The first Encounters Festival animation programme focused on politics, conflict and cultural identity. Amongst the short animations were a number of works of fiction which directly satirise world affairs and political systems. Others made unambiguous references to hot topics like North Korea. In terms of documentary approaches, four films stood out for me:

Having completed the AniDox:Lab under Uri and Michelle Kranot’s tutorage, I feel compelled to support the notion that their experimental film, ‘How Long, Too Long’, is a documentary. The animation conveys a loosely structured message of tolerance through appropriated historical footage and symbolic imagery. Each live action scene is manipulated though their highly distinctive paint on paper rotoscoping technique. The scenes are contextualised by the immortal words of Dr. Martin Luther King Jr. whose voice has come to symbolise tolerance. This film developed out of a collaboration with live action director Erik Gandini. His film ‘Cosmopolitanism’ (2015) on Vimeo is a more conventional documentary short which addresses similar subject matter and shares some of the animated scenes.
Click here to watch the ‘How Long, Too Long‘ trailer
While thinking about how to categorise this film I was reminded that Uri had said animators often dismiss his and Michelle’s recent films as not real animation; while the structure and form of their films are lyrical enough for documentarians question their authority as a documentaries. However you might choose to define this short, Michelle and Uri’s contribution to animated documentary as educators is invaluable.

‘City of Roses’, directed by Andrew Kavanagh, mixes live action and animation to distinguish between recent history in Ireland and 1930’s USA. A young boy discovers an abandoned suitcase filled with letters home, written by an Irish emigrant.
These written documents both form both the basis of the narrative, and litter the aesthetic of the film. While the animated sequences are clearly an earnest attempt to represent historical documents, it is hard to know how literally one should read the live action scenes.
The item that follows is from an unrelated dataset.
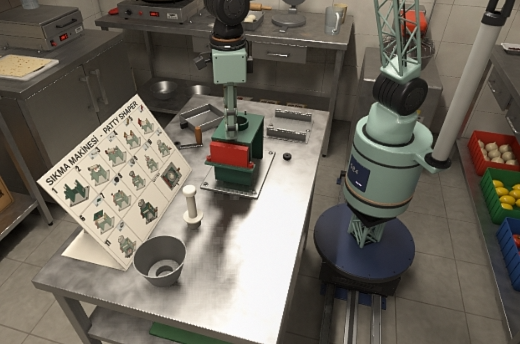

‘A Terrible Hullabaloo’ was commissioned to commemorate the 100 year anniversary of the Easter Uprising. In 1916, while the United Kingdom was distracted by war in Europe, Irish republicans rose up in an attempt to end British sovereignty. This film depicts a first hand account given by a fourteen-year-old patriot who found himself garrisoned in a biscuit factory during one of the most deadly weeks in Irish history.
Director, Ben O’Connor, initially conceived a stop motion animation but the sensitive historical deadline forced his production team to adopt live action puppetry. One of the more distinctive aesthetic choices was to composite human eyes onto the puppets. The uncanny effect some how makes the film both more and less realistic. O’Connor remarked in a Q&A session after the screening, that he considers the film a documentary because he made every attempt to remain faithful to the historic subject matter. Vinny Byrne’s testimony was recorded in 1980 for the documentary ‘Ireland: a television history’. While this is most certainly a documentary, it is fair to argue that this should not be considered an animated film. The vast majority of the footage is not created frame-by-frame or interpolated; instead puppets are filmed moving in real time, as are the digitally imposed eyes.

The final film on the Weight of Humanity programme was ‘Tough’, directed by Jennifer Zheng. This student film, from Kingston University’s Illustration and Animation undergraduate degree, explores the film-maker’s relationship with her mother and her own dual national identity. Zheng adopts a bold colour palette and traditional Chinese imagery while confronting difficult personal and political truths.
In the same Q&A session Jennifer declared her own problematic feelings about categorising this film as a documentary. She considers her audio interview as authentic documentation, but the animated action was entirely invented and features unrealistic or devised scenes. I would argue an artist’s interpretation of a conversation is just as valid and perhaps more meaningful than a ‘talking heads’ shot. Zheng, however, prefers the term “docu-fiction”.
Encounters is an international animation and short film festival basted in Bristol, UK. It is running from the 20th to 25th September 2016.